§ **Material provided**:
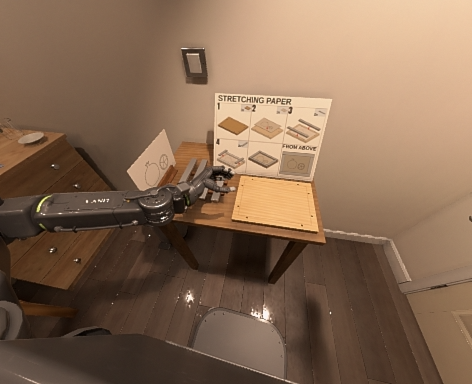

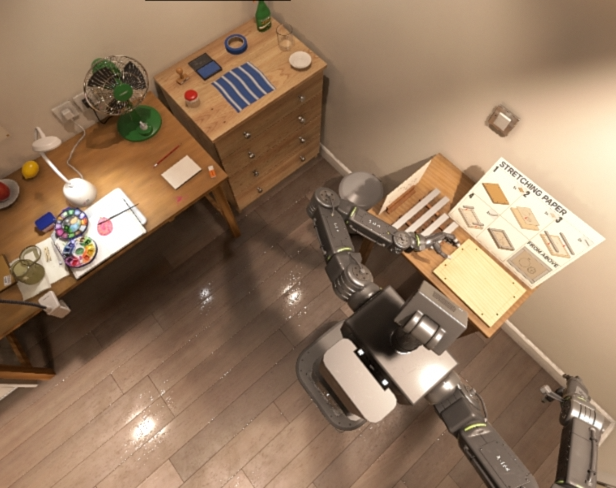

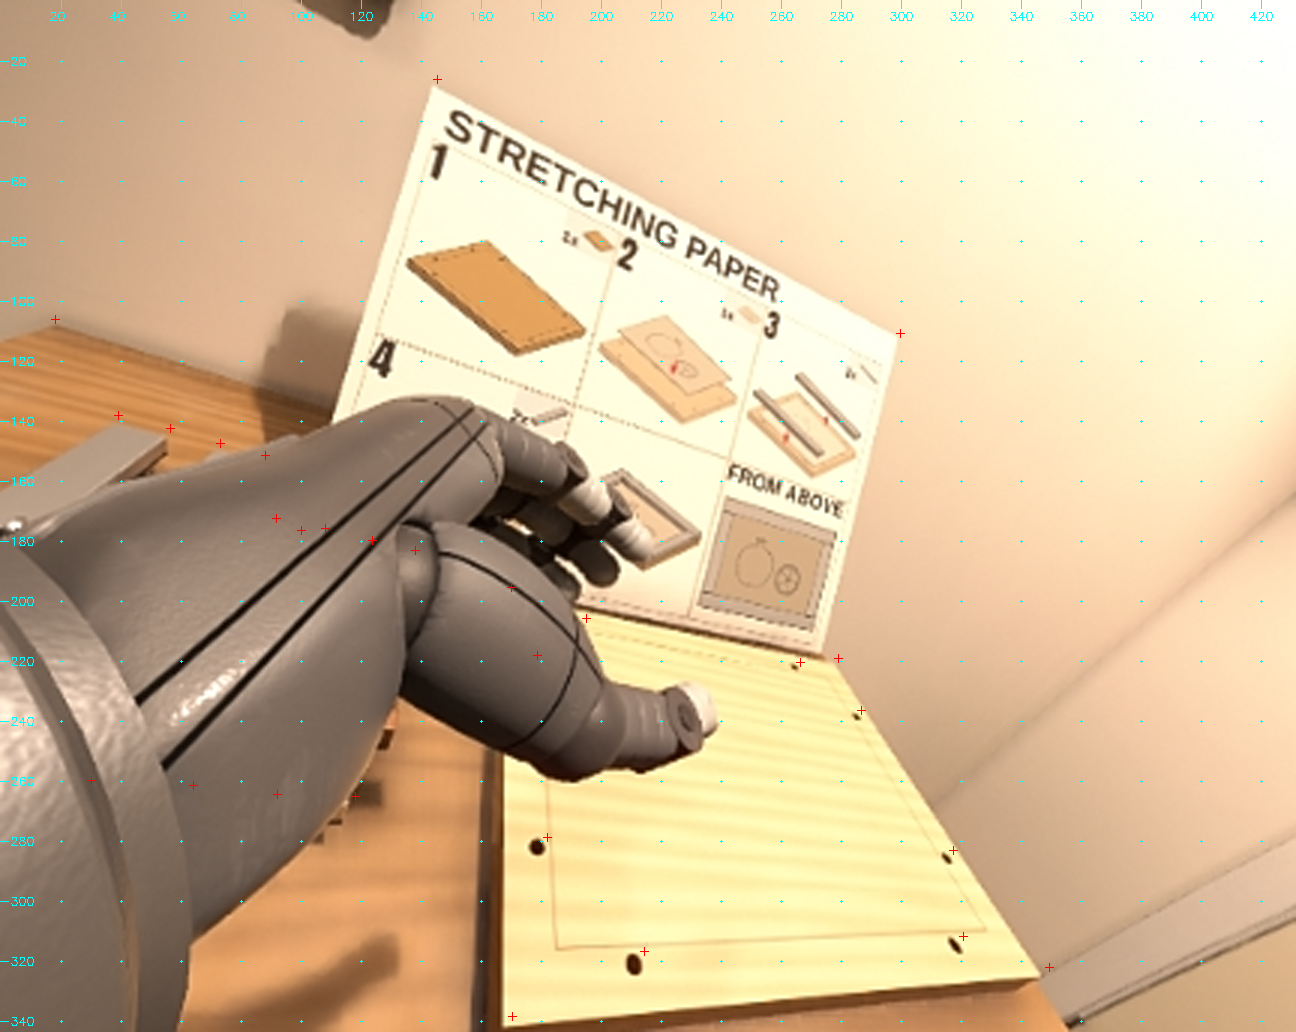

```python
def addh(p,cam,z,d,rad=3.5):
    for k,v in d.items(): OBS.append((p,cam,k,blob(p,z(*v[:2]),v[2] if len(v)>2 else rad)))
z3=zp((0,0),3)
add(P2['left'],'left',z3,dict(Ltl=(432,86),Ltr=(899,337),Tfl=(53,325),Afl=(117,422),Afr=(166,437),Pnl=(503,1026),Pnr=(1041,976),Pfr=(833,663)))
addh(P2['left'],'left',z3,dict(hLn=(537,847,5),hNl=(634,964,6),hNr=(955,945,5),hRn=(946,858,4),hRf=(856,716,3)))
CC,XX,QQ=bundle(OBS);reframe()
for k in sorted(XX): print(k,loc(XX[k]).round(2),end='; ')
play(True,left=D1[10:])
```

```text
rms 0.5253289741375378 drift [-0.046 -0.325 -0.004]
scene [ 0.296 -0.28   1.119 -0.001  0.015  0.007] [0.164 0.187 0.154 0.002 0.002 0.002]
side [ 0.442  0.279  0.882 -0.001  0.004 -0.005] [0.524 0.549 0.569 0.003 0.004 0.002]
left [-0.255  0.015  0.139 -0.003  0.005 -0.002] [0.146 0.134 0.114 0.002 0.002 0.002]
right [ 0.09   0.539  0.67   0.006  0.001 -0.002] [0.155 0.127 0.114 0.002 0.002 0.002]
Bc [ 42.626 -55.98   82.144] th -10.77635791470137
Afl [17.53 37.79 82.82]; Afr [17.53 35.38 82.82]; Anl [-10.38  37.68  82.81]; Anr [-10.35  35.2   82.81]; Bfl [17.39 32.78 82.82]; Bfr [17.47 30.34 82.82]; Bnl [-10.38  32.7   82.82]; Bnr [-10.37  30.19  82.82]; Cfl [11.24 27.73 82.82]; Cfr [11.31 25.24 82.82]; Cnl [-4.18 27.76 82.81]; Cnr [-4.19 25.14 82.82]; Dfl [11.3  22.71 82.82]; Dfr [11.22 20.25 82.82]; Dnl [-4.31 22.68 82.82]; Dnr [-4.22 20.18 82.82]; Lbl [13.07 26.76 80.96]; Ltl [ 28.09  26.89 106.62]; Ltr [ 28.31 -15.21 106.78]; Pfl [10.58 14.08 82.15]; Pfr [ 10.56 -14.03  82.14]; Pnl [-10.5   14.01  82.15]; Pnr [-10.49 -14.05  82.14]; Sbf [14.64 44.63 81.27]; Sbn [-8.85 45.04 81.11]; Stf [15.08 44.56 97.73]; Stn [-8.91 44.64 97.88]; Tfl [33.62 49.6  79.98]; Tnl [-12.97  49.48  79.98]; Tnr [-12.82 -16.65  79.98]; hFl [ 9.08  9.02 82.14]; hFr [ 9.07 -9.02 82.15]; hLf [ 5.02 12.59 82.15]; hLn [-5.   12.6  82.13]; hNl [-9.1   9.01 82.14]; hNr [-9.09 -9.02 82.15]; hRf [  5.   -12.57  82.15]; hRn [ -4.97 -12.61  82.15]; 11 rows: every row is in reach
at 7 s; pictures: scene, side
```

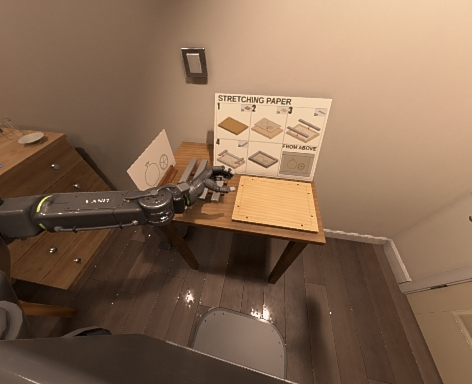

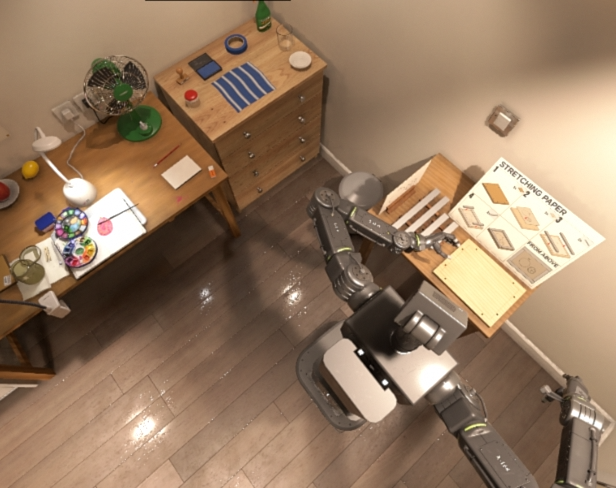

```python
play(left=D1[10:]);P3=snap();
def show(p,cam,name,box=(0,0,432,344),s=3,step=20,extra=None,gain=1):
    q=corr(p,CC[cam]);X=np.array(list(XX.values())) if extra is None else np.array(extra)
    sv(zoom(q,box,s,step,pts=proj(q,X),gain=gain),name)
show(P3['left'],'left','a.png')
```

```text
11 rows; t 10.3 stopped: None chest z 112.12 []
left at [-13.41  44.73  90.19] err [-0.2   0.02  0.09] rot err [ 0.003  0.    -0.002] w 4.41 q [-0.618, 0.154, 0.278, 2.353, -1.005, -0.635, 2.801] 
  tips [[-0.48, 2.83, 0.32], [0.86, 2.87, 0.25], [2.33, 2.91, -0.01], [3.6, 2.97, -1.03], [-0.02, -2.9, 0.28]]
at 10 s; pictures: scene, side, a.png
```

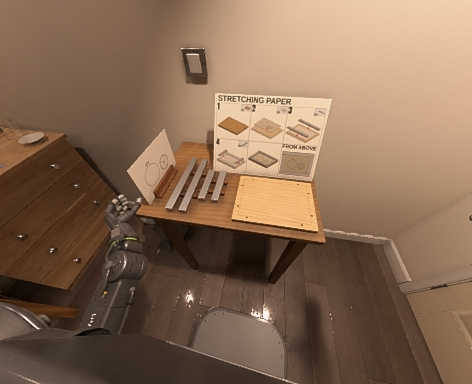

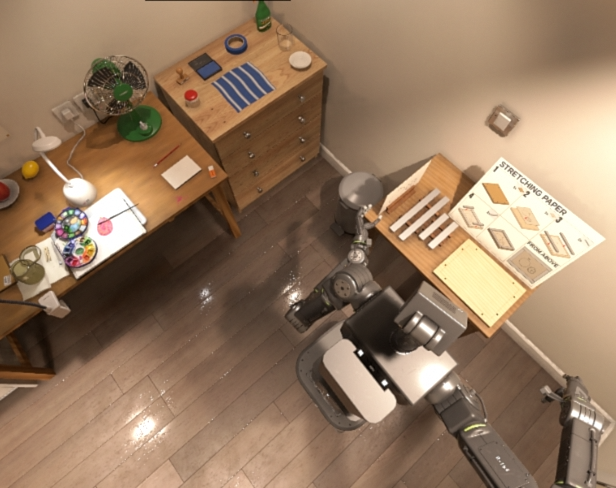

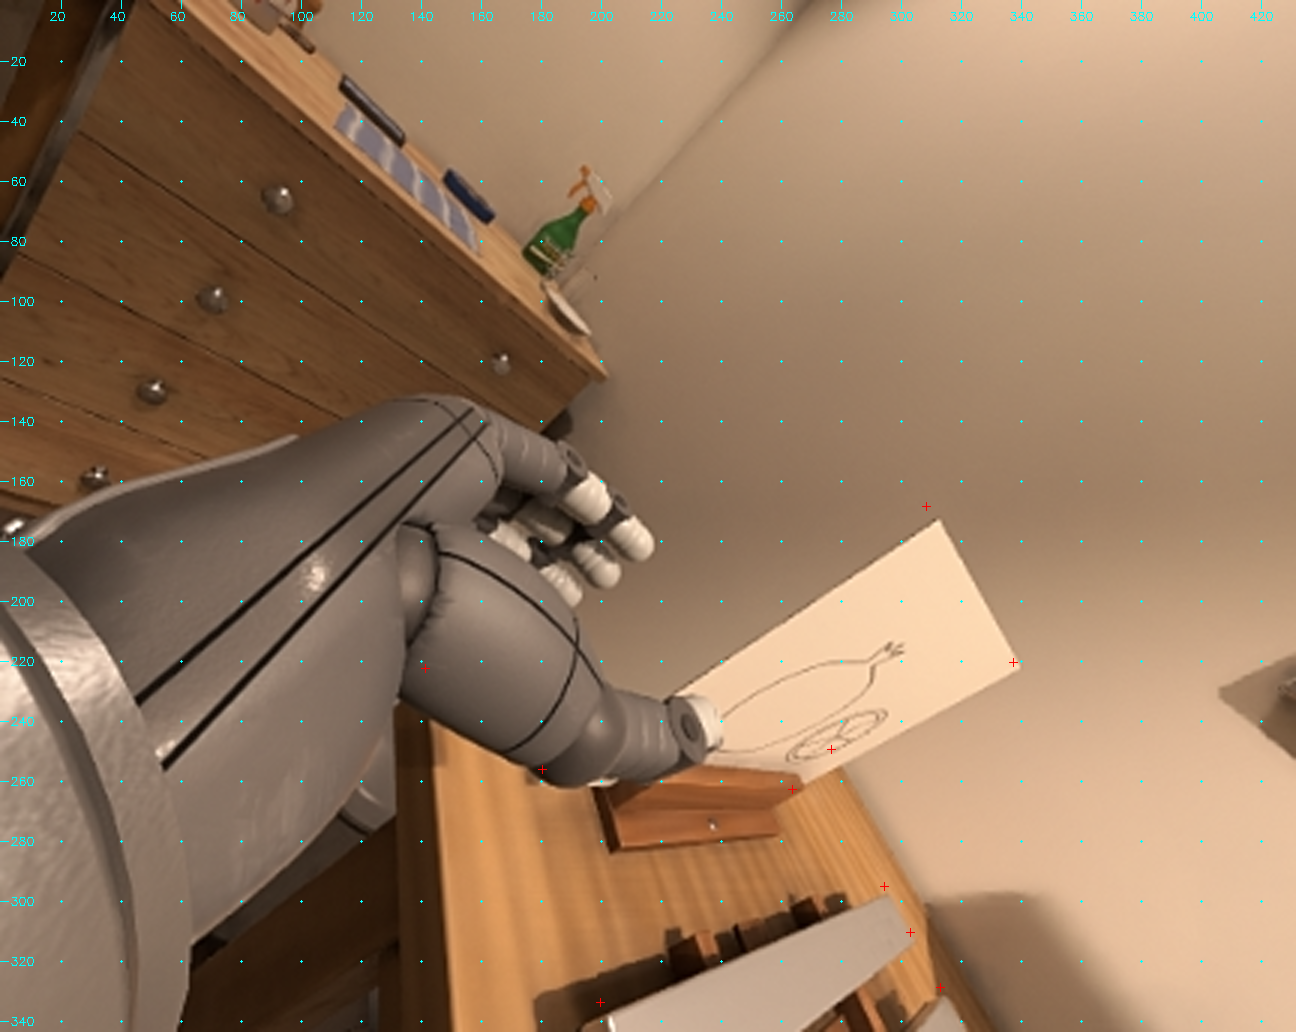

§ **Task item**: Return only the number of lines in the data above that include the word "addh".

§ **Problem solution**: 2